Видимо, он все-таки настиг его на перроне, потому, что, подходя к турникету я явственно услышал в толпе:
— …А у дамы-то с собачкой муж дома остался…
Письмо 1
НО ОНИ НЕ УМИРАЛИ…
Для внешнего человека нет более пугающего слова, чем «кладбище». А люди православные… Нет, нельзя сказать, будто мы вовсе не боимся смерти: положа руку на сердце, как бы мы ни храбрились, как бы ни уверяли, что-де «смерть — это только переход», но когда судьба подводит к этому переходу вплотную, мало кто остаётся невозмутимым. И всё-таки мы любим гулять по кладбищам, мы любим дышать этим покоем, впитывать эту тишину… Порою среди смиренных могилок Божие присутствие ощущается острее, чем в ином храме…
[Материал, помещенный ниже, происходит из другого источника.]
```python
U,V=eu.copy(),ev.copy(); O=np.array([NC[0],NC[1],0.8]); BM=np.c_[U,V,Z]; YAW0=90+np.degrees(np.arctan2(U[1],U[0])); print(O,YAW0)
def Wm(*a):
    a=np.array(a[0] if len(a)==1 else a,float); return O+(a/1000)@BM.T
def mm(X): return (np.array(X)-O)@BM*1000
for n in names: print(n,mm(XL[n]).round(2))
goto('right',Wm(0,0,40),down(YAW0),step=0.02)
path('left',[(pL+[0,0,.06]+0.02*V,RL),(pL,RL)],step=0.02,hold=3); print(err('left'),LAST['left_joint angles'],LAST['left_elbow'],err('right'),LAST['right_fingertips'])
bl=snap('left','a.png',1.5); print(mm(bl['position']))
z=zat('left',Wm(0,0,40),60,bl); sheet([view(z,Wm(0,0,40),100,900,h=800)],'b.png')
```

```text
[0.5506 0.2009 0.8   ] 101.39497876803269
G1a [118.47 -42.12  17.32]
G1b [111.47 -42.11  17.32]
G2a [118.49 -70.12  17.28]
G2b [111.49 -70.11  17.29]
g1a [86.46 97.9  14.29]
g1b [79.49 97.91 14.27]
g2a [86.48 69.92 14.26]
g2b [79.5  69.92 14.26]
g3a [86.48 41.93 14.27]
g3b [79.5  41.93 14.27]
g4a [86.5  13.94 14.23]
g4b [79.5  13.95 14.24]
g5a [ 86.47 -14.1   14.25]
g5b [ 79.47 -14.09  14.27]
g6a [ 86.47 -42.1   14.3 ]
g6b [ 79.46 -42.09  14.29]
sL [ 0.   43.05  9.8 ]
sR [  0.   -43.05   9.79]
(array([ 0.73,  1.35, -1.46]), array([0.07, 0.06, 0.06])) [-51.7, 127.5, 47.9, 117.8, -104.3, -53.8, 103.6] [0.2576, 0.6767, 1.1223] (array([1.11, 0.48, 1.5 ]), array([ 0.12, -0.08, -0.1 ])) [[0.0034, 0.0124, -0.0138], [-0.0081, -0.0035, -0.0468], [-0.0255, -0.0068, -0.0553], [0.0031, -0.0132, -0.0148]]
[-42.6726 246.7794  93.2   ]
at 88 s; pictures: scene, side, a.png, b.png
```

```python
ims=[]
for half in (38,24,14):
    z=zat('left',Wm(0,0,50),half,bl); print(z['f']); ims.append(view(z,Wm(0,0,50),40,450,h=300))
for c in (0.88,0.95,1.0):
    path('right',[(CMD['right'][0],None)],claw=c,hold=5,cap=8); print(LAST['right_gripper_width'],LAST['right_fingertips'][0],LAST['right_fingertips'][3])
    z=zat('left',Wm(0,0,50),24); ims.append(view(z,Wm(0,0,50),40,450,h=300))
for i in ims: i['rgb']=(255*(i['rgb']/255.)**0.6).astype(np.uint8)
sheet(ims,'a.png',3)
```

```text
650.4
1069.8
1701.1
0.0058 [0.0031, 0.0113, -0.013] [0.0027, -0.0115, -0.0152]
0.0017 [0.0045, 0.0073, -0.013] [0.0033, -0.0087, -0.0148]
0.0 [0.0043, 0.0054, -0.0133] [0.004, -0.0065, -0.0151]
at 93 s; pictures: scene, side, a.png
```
В Петербурге много чудесных кладбищ, много славных могил, давно ставших святынями для всей России. Одно из них — Волковское кладбище. Освящённое останками блокадных мучеников, оно дорого сердцу всех, любящих наш город. Но я сейчас говорю не об этих святых могилах, а только об одном уголке Волковского кладбища — о Литераторских мостках.
Дух захватывает, когда попадаешь сюда! Как густо засеяна здесь земля русской славой! Академик Павлов, Миклухо-Маклай, Тургенев, Блок, Бехтерев, Гаврилин, Петров-Водкин, Ольга Берггольц… Вот они — все лежат тут, рядом, на маленьком пятачке питерской холодной земли, и нет никакой помпы, никаких фанфар — всё тихо, спокойно, мирно и смиренно, как и положено быть на кладбище.